A White House official confirmed that China-linked threat actor Salt Typhoon breached a ninth U.S. telecommunications company.
A White House official confirmed confirmed that China-linked APT group Salt Typhoon has breached a ninth U.S. telecoms company as part of a cyberespionage campaign aimed at telco firms worldwide.
“A White House official said Friday the US identified a ninth telecommunications company impacted by a wide-ranging Chinese espionage effort and that further steps are planned to curb cyberattacks from Beijing.” reported Bloomberg.
China-linked APT group Salt Typhoon (also known as FamousSparrow and GhostEmperor) and has been active since at least 2019 and targeted government entities and telecom companies.
White House cyber adviser Anne Neuberger revealed that the new victim of Chine-linked APT was discovered after Biden administration’s released guidance to detect their activity.
“The reality is that China is targeting critical infrastructure in the United States. Those are private sector companies, and we still see companies not doing the basics,” Anne Neuberger, the deputy national security advisor for cyber and emerging technologies, told reporters Friday.
“We know that voluntary cyber security practices are inadequate to protect against China, Russia and Iran hacking of our critical infrastructure,” Neuberger added.
In early December 2024, President Biden’s deputy national security adviser Anne Neuberger said that China-linked APT group Salt Typhoon had breached telecommunications companies in dozens of countries.
The Wall Street Journal reported that the senior White House official revealed that at least eight U.S. telecommunications firms were compromised in the attack.
The Salt Typhoon hacking campaign, active for 1–2 years, has targeted telecommunications providers in several dozen countries, according to a U.S. official.
“At this time, we don’t believe any classified communications have been compromised,” Neuberger said.
The deputy national security adviser said China accessed extensive metadata from targeted Americans while seeking specific communications, focusing regionally on government and political figures.
The White House aims to mandate minimum cybersecurity practices for telecoms, including secure configurations, anomaly monitoring, and strong key management, similar to rules in other critical infrastructures.
“We believe that if the companies had in place minimum [security] practices … that would make it far riskier, harder, and costlier for the Chinese to gain access and maintain access,” the senior administration official added.
The Biden administration prioritizes safeguarding tech and telecom infrastructure from PRC-linked cyber espionage operations and other foreign threats to protect U.S. national security. The Commerce Department’s tech security office is preparing measures to address risks from IT and communications transactions linked to China, Neuberger stated.

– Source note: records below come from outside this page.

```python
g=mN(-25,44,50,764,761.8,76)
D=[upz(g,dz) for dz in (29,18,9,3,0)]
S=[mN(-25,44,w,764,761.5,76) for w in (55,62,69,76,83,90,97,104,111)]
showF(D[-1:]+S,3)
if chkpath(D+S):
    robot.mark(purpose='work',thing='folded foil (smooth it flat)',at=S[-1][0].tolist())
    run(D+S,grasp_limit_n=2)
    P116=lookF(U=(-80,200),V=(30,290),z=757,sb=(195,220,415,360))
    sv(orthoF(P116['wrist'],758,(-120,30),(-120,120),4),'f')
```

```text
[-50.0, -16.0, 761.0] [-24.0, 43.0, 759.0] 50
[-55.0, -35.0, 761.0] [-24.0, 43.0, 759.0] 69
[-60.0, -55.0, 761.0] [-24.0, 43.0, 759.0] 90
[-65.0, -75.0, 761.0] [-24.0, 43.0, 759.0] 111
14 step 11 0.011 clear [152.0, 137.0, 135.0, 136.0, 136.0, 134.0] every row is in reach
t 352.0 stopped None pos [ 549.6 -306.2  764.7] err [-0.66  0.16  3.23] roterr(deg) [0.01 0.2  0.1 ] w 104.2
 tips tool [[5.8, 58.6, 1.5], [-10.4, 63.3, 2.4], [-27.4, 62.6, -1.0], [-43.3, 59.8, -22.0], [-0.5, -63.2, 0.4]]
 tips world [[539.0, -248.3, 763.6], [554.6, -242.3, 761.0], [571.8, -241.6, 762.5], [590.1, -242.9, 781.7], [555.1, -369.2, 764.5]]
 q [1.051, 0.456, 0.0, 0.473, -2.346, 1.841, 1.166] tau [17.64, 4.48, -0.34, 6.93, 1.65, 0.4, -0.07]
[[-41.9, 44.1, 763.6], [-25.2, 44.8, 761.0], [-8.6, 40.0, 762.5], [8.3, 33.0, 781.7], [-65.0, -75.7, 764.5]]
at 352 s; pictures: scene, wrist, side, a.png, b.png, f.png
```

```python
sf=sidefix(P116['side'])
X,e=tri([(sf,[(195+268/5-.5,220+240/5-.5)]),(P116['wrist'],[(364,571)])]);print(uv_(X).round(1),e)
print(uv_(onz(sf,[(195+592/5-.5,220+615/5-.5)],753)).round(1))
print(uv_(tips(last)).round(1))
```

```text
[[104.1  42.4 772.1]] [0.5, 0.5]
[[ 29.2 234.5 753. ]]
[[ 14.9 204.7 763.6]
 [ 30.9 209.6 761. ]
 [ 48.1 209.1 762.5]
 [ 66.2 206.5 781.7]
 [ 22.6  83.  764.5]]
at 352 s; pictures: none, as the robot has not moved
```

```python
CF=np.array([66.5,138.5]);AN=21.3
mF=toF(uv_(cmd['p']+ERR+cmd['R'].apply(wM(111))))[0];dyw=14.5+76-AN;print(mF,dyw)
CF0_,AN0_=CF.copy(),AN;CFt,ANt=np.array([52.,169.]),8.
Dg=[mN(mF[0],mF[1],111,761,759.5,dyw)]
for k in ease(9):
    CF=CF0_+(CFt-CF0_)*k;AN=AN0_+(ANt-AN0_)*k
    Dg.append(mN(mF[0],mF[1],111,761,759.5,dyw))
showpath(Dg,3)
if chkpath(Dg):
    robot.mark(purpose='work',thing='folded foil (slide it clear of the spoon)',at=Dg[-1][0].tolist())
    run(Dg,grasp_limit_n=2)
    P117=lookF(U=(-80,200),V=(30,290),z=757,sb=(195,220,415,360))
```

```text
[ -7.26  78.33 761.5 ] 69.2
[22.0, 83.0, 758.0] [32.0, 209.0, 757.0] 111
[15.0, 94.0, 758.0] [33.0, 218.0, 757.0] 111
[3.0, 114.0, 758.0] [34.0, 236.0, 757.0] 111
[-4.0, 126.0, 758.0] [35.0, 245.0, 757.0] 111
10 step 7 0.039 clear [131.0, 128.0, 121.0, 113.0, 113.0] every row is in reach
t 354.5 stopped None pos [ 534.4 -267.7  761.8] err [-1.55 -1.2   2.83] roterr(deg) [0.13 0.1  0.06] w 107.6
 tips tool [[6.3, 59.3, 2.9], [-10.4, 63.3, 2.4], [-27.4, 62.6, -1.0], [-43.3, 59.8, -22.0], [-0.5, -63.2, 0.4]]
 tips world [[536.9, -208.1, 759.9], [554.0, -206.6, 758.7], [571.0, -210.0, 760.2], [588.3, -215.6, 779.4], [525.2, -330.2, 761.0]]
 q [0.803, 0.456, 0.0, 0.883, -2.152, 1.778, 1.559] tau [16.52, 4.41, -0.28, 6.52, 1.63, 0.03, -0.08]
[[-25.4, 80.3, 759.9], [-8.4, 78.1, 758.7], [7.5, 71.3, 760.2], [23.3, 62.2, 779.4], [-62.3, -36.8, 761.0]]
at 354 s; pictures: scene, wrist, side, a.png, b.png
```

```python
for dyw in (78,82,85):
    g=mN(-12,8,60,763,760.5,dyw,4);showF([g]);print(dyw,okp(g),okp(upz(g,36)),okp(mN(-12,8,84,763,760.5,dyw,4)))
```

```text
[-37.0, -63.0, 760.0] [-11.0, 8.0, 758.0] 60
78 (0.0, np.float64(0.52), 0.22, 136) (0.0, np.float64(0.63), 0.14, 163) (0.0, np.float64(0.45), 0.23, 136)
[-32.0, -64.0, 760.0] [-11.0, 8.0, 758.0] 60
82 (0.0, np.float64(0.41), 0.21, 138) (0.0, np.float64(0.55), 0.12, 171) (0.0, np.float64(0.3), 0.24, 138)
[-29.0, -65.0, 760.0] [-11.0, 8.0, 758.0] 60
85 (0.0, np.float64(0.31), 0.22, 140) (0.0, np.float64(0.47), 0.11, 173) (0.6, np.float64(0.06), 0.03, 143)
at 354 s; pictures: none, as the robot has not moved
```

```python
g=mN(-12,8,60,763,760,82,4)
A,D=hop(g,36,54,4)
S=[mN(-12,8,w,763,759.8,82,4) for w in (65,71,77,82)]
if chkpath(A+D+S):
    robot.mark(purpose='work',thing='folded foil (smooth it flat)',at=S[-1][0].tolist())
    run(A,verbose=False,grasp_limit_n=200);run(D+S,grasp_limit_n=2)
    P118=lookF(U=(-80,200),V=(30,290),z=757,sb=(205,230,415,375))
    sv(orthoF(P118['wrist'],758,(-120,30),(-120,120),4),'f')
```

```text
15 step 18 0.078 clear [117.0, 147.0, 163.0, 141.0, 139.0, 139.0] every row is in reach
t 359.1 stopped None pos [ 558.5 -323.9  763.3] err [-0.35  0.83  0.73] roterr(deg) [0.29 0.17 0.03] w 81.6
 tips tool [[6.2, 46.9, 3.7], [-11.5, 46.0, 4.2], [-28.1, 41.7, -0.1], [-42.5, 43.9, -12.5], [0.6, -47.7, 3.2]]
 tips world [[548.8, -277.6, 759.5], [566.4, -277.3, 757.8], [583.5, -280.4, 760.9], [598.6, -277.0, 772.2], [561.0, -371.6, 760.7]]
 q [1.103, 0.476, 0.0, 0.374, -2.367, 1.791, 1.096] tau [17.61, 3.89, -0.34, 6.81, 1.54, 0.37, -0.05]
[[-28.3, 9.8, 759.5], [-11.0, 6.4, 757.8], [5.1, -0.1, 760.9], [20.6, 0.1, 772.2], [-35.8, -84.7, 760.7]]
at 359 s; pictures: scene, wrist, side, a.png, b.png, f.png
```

Early this month Australia, Canada, New Zealand, and the U.S. issued a joint advisory to warn of People’s Republic of China (PRC)-linked cyber espionage targeting telecom networks.
“The Cybersecurity and Infrastructure Security Agency (CISA), National Security Agency (NSA), Federal Bureau of Investigation (FBI), Australian Signals Directorate’s (ASD’s) Australian Cyber Security Centre (ACSC), Canadian Cyber Security Centre (CCCS), and New Zealand’s National Cyber Security Centre (NCSC-NZ) warn that People’s Republic of China (PRC)-affiliated threat actors compromised networks of major global telecommunications providers to conduct a broad and significant cyber espionage campaign.” reads the joint advisory.
The government agencies released a guide that advises telecom and critical infrastructure defenders on best practices to strengthen network security against PRC-linked and other cyber threats.
“identified exploitations or compromises associated with these threat actors’ activity align with existing weaknesses associated with victim infrastructure; no novel activity has been observed.” continues the advisory.
The government of Bejing denied responsibility for the hacking campaign.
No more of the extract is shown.